Il Giro pieno di cerotti e ferite è ripartito per Foligno facendo l’amara conta di costole rotte e di femori spezzati sulle strade che l’hanno condotto a Montecassino. Troppe cadute sempre più disastrose su strade dagli asfalti usurati e rattoppati stanno decimando una corsa che assomiglia tanto a un capolavoro di Altman di tanti anni fa dallo strano titolo “Non si uccidono così i cavalli?”. Nel film stremati erano i ballerini obbligati a danzare senza interruzioni. Nel Giro sono i ciclisti che devono fare gli equilibristi di fronte al continuo susseguirsi di rotonde e spartitraffico inseriti su strade scivolose come saponette. Anche ieri nei pressi di Foligno un’altra sbandata con Ventoso, spagnolo della Movistar, finito contro le transenne con le ossa peste mentre si filava a oltre 50 km all’ora. La lista dei ritirati si allunga di giorno in giorno. Oggi potrebbe non partire anche Michele Scarponi.
La Gazzetta che organizza il Giro, dopo la mattanza generale di Montecassino, ha messo sotto accusa anche i nuovi materiali altamente tecnologici che renderebbero meno efficienti i freni. Rabbia, disappunto, e soprattutto dolore perché le cadute fanno male, anche se i corridori hanno una capacità di sopportazione come pochi altri. Ne ha dato prova, per citare un caso di un campione troppo sfortunato quest’anno, Joaquim Rodriguez che era venuto al Giro per vincerlo anche se aveva due costole incrinate dopo le cadute nelle classiche delle Ardenne. Nella carambola generale dell’altro giorno, Purito disarcionato dalla bici si è fratturato un dito e una terza costola. Stordito e sofferente, ha cercato di salvare il suo Giro tentando l’impossibile, Sconvolto dal dolore e dalla fatica lo spagnolo ha voluto comunque terminare la tappa prima di ritirarsi. Con queste scene negli occhi e nella mente, sotto una pioggia che come la nuvola di Fantozzi sembra perseguitare il Giro, il gruppo ha svogliatamente pedalato verso Foligno.
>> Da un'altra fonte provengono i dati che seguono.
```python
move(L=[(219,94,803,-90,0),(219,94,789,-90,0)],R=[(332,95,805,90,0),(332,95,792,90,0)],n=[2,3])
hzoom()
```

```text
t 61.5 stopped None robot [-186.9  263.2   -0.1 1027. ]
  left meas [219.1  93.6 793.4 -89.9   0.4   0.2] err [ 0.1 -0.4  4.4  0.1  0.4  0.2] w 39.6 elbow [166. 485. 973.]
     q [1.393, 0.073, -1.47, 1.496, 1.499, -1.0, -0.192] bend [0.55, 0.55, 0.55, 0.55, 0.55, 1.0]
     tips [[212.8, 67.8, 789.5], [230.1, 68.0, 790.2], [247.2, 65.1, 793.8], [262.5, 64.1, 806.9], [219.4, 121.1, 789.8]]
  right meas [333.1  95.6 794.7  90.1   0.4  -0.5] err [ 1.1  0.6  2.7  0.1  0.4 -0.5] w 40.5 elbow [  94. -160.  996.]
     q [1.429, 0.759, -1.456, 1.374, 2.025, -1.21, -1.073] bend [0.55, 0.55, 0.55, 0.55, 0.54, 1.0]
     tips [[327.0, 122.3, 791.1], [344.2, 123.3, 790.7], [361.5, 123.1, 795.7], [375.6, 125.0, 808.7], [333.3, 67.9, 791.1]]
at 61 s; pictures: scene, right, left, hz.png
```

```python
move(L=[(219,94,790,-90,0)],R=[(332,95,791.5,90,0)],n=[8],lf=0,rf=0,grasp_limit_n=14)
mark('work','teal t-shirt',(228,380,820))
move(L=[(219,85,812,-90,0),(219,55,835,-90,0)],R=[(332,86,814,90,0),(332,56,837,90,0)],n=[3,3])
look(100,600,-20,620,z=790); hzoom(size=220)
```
Solo nel finale le squadre dei velocisti rimasti in corsa si sono messe a tirare per raggiungere un drappello di coraggiosi in fuga. Cannondale, la squadra di Viviani, e Giant Shimano che dopo aver perso Kittel punta su Mezgec, hanno fatto la parte del leone. Ma una volta raggiunti i cinque fuggitivi a tre km dal traguardo era il francese Nacer Bouhanni, autentico giocoliere negli spazi stretti e convulsi delle volate, a dare il colpo di reni vincente, un bis dopo il successo di Bari che conferma il giovane transalpino come il miglior sprint ancora in lizza al Giro. Secondo Nizzolo, terzo Mezgec. Classifica ovviamente immutata con due australiani sempre ai primi posti: il sempre più sorprendente Michael Matthews che anche ieri in maglia rosa ha disputato la volata piazzandosi quarto e, secondo a una manciata di secondi, Cadel Evans che dopo il colpaccio di Montecassino domina dall’alto tutti gli altri rivali per la vittoria finale, in particolare Quintana e Uran. I due colombiani che oggi potrebbero meditare una controffensiva su un percorso fatto per esaltare le loro qualità di scalatori puri: si arriva a Montecopiolo con un’ascesa finale di 18 km al 5 per cento dopo aver scalato il Carpegna, la montagna su cui si allenava Marco Pantani. Una tappa verità anche per le rinnovate ambizioni di Evans che comunque potrebbe anche diventare nuova maglia rosa.